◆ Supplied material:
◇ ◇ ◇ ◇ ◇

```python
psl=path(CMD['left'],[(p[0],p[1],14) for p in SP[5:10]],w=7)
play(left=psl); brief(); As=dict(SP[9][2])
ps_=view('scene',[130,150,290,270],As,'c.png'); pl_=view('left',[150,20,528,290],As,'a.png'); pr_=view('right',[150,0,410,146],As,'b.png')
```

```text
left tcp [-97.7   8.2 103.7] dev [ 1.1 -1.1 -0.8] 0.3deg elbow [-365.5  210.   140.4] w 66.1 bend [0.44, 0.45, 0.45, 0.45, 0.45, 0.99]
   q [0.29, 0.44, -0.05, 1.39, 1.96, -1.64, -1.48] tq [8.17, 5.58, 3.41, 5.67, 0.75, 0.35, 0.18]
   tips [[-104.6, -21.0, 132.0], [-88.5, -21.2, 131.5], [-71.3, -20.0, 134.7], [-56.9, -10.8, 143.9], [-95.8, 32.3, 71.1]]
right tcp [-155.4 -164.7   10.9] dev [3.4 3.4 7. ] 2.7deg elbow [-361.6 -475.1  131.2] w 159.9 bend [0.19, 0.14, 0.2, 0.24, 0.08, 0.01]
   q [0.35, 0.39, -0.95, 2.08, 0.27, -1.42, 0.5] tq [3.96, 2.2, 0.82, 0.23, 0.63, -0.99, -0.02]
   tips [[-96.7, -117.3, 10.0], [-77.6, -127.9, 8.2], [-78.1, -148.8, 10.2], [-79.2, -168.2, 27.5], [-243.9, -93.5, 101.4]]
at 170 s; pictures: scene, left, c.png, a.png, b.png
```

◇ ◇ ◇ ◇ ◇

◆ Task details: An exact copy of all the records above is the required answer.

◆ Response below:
```python
psl=path(CMD['left'],[(p[0],p[1],14) for p in SP[5:10]],w=7)
play(left=psl); brief(); As=dict(SP[9][2])
ps_=view('scene',[130,150,290,270],As,'c.png'); pl_=view('left',[150,20,528,290],As,'a.png'); pr_=view('right',[150,0,410,146],As,'b.png')
```

```text
left tcp [-97.7   8.2 103.7] dev [ 1.1 -1.1 -0.8] 0.3deg elbow [-365.5  210.   140.4] w 66.1 bend [0.44, 0.45, 0.45, 0.45, 0.45, 0.99]
   q [0.29, 0.44, -0.05, 1.39, 1.96, -1.64, -1.48] tq [8.17, 5.58, 3.41, 5.67, 0.75, 0.35, 0.18]
   tips [[-104.6, -21.0, 132.0], [-88.5, -21.2, 131.5], [-71.3, -20.0, 134.7], [-56.9, -10.8, 143.9], [-95.8, 32.3, 71.1]]
right tcp [-155.4 -164.7   10.9] dev [3.4 3.4 7. ] 2.7deg elbow [-361.6 -475.1  131.2] w 159.9 bend [0.19, 0.14, 0.2, 0.24, 0.08, 0.01]
   q [0.35, 0.39, -0.95, 2.08, 0.27, -1.42, 0.5] tq [3.96, 2.2, 0.82, 0.23, 0.63, -0.99, -0.02]
   tips [[-96.7, -117.3, 10.0], [-77.6, -127.9, 8.2], [-78.1, -148.8, 10.2], [-79.2, -168.2, 27.5], [-243.9, -93.5, 101.4]]
at 170 s; pictures: scene, left, c.png, a.png, b.png
```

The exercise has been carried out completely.